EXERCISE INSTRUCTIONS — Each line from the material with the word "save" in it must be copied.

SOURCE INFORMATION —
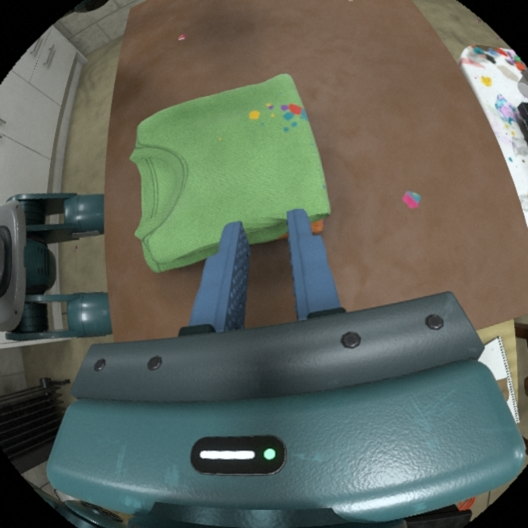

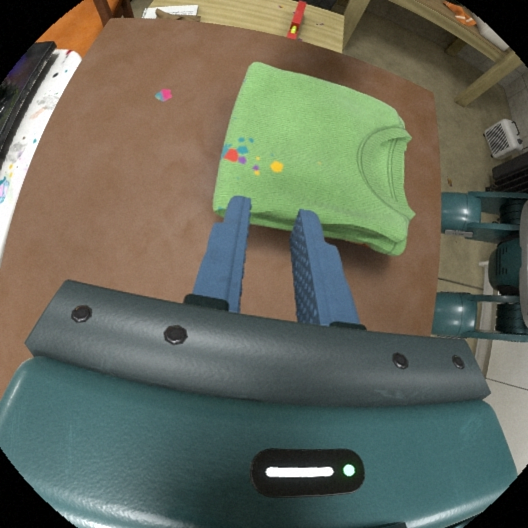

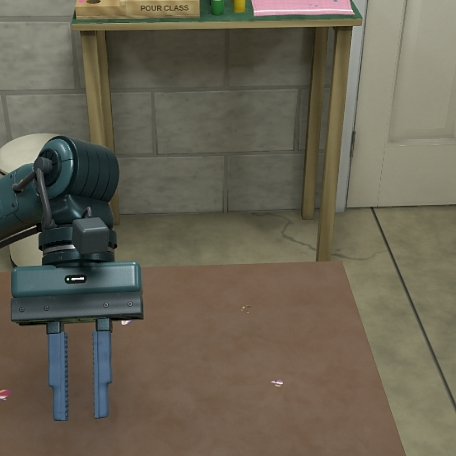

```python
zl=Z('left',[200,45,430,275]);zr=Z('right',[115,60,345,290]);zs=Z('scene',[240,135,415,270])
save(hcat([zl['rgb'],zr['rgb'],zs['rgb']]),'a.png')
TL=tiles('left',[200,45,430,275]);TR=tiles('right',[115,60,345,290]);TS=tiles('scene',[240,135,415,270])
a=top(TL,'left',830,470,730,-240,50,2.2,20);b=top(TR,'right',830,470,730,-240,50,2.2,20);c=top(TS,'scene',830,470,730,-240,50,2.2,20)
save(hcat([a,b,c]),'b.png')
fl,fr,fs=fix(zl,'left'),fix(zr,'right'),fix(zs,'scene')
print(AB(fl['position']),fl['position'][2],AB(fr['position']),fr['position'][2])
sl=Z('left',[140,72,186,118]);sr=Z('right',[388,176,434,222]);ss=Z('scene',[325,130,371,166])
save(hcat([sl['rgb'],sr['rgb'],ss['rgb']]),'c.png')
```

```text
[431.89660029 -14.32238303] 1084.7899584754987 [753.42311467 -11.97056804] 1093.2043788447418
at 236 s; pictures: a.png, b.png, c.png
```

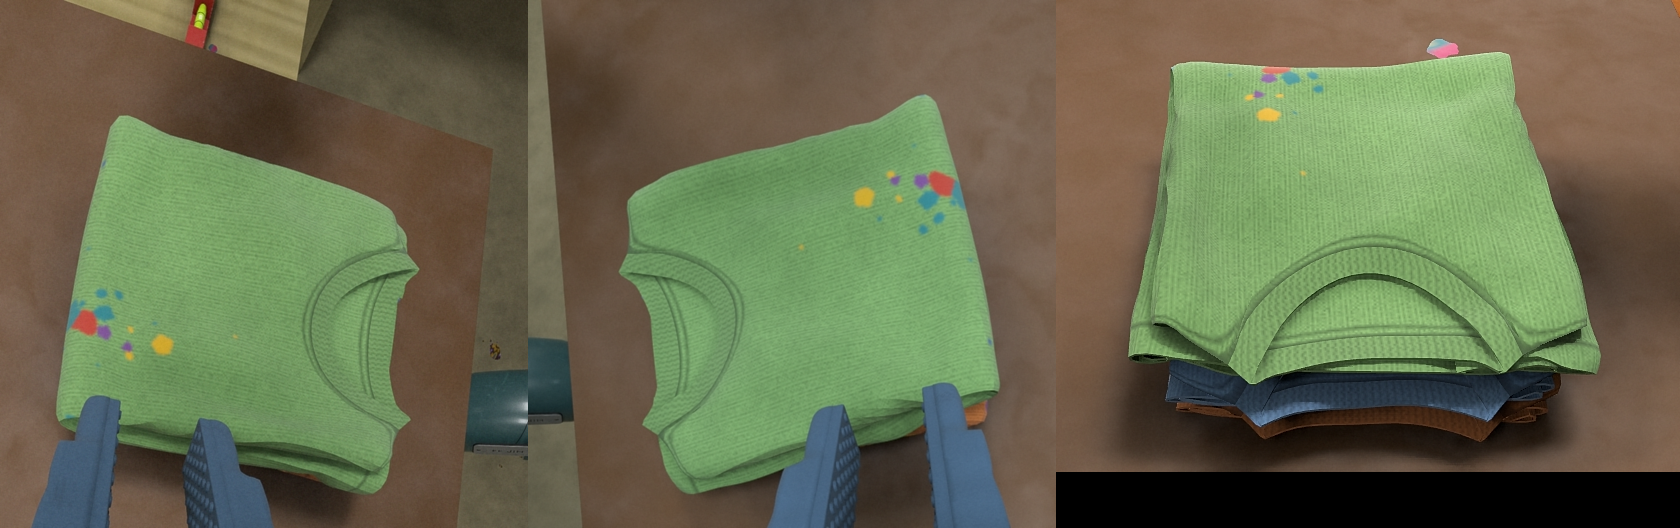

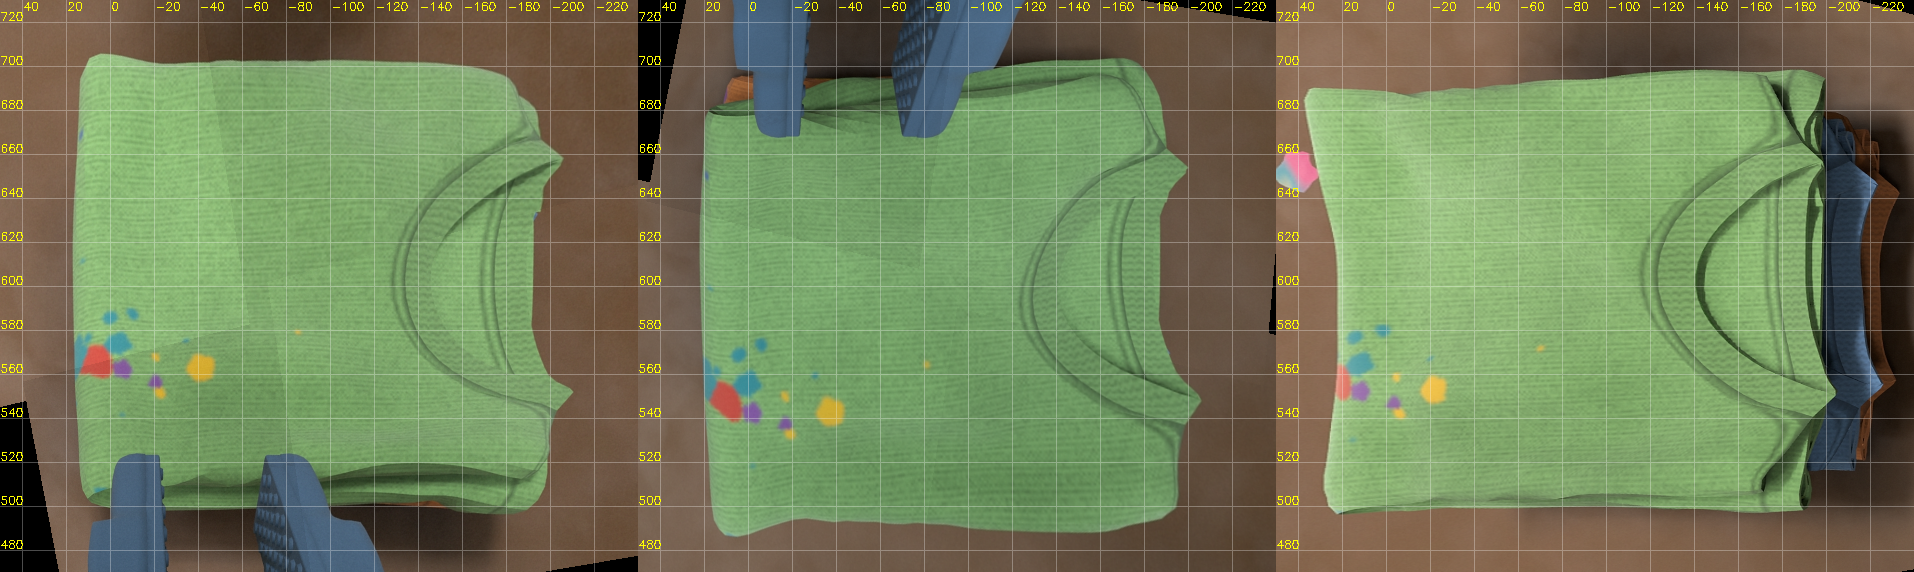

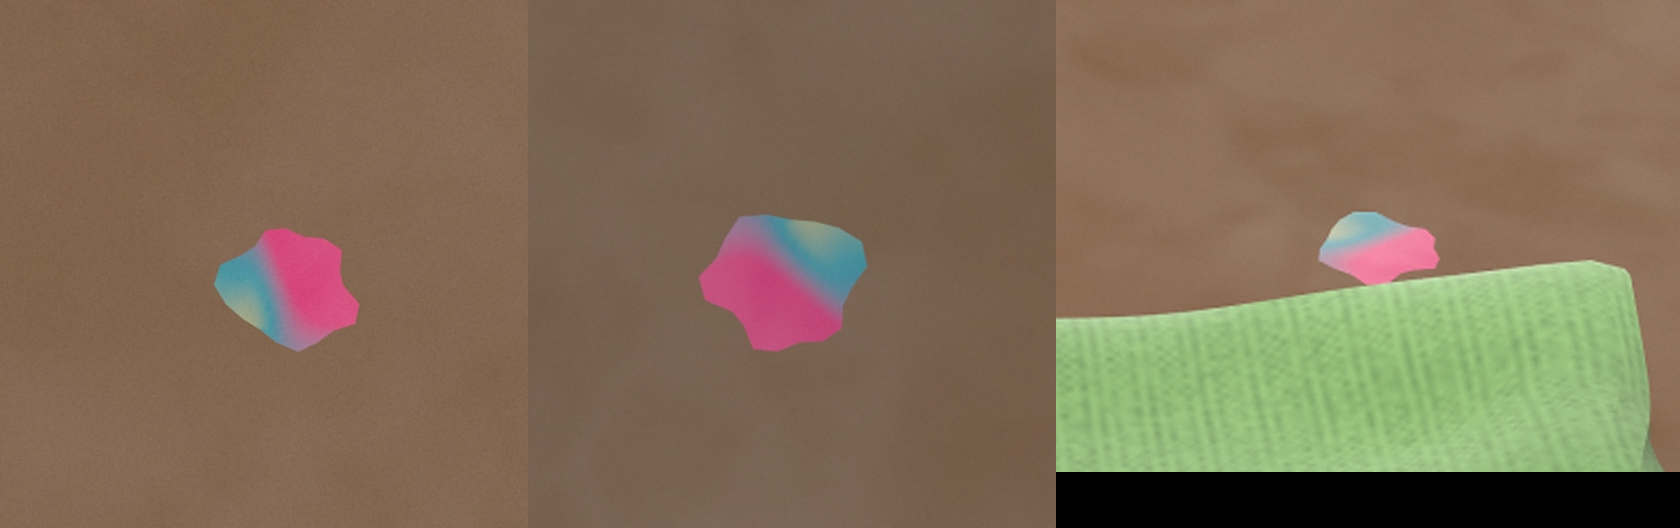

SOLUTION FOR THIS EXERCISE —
save(hcat([zl['rgb'],zr['rgb'],zs['rgb']]),'a.png')
save(hcat([a,b,c]),'b.png')
save(hcat([sl['rgb'],sr['rgb'],ss['rgb']]),'c.png')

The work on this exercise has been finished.